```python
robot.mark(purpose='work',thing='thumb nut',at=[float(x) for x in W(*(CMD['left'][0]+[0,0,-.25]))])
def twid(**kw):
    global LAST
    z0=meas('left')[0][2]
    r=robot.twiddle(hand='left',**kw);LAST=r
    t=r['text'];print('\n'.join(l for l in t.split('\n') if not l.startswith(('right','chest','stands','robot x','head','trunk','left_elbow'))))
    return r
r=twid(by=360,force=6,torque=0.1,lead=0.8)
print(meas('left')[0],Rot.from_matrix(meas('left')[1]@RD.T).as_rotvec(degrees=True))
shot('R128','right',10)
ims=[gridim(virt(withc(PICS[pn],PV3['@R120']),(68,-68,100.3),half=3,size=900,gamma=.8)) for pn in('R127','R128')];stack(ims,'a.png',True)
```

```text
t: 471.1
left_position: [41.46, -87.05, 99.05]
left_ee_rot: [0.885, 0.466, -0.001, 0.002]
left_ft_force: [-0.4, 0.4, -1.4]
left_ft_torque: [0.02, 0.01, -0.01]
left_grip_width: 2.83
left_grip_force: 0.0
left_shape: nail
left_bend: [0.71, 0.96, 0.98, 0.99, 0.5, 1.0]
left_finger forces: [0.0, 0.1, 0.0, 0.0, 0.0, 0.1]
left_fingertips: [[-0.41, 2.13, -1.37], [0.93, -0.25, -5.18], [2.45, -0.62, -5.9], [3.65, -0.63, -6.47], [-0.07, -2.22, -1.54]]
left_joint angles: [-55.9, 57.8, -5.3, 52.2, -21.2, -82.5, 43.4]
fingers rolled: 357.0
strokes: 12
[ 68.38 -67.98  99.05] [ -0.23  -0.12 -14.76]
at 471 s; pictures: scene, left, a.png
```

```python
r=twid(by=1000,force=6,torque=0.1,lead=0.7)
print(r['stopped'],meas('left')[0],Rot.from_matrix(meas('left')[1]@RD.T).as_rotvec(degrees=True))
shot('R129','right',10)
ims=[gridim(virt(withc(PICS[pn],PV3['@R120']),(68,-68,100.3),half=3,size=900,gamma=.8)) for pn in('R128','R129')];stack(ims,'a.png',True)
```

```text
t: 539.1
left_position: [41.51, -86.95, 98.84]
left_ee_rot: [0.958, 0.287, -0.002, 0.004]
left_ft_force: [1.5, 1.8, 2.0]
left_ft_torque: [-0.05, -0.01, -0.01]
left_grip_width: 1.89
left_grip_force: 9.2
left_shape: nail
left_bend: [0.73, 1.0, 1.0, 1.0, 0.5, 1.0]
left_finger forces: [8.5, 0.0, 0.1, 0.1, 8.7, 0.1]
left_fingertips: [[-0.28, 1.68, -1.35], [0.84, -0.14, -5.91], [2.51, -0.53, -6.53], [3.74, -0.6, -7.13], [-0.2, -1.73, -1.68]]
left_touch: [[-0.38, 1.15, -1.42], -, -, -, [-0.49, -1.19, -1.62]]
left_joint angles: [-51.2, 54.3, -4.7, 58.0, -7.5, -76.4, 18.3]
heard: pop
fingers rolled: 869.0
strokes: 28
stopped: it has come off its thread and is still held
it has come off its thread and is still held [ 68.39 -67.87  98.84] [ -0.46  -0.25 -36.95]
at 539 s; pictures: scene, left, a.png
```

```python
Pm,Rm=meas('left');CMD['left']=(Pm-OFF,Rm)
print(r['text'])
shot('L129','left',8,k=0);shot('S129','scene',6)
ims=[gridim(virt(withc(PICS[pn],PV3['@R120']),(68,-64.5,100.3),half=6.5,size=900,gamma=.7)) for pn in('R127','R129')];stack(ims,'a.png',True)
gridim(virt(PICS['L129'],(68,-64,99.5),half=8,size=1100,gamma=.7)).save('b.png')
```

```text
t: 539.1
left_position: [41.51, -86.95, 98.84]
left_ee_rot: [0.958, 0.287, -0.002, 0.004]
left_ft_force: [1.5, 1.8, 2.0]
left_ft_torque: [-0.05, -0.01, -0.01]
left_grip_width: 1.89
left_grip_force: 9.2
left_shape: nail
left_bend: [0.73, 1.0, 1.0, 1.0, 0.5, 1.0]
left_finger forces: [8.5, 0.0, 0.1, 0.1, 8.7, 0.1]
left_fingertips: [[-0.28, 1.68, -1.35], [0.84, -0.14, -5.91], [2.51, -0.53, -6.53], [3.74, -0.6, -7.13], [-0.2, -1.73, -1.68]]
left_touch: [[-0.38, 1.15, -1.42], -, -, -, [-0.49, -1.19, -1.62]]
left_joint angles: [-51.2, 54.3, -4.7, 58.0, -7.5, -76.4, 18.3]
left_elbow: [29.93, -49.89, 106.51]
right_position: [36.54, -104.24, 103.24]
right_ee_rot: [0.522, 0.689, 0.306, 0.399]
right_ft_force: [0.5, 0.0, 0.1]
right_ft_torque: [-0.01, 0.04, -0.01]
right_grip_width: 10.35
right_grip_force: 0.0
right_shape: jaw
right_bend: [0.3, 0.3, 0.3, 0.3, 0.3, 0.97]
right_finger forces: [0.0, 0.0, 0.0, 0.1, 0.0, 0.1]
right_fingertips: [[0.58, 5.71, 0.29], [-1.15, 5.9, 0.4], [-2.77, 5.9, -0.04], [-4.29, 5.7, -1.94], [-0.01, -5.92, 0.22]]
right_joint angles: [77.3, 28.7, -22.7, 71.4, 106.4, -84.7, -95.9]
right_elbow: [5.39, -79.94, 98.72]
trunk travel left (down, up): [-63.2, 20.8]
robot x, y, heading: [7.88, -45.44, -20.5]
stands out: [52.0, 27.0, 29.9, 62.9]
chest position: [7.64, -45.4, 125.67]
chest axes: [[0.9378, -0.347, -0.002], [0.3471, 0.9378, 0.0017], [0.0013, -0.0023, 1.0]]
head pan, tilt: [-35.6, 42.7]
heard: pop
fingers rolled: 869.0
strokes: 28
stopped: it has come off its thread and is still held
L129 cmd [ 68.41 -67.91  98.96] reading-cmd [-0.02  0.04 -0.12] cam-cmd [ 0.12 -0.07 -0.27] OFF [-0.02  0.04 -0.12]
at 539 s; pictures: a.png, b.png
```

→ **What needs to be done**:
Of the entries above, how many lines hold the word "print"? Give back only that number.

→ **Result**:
4